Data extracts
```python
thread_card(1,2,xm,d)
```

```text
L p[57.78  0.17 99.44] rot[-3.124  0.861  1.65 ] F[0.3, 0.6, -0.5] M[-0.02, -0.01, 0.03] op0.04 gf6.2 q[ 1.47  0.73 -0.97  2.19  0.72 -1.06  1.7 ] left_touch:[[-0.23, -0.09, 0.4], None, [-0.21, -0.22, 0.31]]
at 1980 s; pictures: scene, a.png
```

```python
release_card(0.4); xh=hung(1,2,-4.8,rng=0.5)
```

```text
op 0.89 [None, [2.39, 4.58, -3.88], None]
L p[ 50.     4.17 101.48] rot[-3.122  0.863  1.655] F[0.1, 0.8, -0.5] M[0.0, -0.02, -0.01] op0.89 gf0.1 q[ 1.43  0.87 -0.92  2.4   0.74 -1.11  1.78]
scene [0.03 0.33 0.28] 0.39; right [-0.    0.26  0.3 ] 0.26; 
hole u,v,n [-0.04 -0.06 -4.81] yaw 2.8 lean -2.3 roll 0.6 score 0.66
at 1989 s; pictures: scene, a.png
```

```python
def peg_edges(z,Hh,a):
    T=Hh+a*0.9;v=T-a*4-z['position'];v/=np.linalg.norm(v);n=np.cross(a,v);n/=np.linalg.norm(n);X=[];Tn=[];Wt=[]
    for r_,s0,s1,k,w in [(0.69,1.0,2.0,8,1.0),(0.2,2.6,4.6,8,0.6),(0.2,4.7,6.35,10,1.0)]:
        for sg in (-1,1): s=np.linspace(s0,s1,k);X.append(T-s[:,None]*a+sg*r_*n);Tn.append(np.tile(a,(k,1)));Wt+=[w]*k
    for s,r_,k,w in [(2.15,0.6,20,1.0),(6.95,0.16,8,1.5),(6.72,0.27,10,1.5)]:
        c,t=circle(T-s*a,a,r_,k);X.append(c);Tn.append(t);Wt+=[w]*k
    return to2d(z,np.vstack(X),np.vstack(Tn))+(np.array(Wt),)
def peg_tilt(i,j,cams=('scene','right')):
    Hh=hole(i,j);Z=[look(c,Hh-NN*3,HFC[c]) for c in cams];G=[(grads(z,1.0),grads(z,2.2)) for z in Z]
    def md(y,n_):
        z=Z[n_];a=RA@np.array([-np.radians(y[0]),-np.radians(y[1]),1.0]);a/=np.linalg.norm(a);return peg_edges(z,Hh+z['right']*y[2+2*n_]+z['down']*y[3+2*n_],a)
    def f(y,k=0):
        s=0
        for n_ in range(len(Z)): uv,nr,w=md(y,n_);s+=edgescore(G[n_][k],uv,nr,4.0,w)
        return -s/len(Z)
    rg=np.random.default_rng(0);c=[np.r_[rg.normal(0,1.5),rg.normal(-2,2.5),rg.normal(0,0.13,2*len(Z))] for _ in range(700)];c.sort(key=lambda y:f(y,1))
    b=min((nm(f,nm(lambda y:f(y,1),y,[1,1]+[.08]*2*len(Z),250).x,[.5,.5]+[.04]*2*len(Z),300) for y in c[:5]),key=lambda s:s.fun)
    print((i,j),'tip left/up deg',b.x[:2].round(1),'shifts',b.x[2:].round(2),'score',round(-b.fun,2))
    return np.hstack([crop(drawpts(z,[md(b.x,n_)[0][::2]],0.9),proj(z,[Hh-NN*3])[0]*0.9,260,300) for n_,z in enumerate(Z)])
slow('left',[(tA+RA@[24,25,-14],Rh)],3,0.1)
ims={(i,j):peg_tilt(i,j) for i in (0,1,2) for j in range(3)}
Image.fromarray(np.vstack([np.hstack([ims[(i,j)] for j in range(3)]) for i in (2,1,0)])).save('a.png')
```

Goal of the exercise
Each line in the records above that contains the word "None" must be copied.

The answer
L p[57.78  0.17 99.44] rot[-3.124  0.861  1.65 ] F[0.3, 0.6, -0.5] M[-0.02, -0.01, 0.03] op0.04 gf6.2 q[ 1.47  0.73 -0.97  2.19  0.72 -1.06  1.7 ] left_touch:[[-0.23, -0.09, 0.4], None, [-0.21, -0.22, 0.31]]
op 0.89 [None, [2.39, 4.58, -3.88], None]
        for sg in (-1,1): s=np.linspace(s0,s1,k);X.append(T-s[:,None]*a+sg*r_*n);Tn.append(np.tile(a,(k,1)));Wt+=[w]*k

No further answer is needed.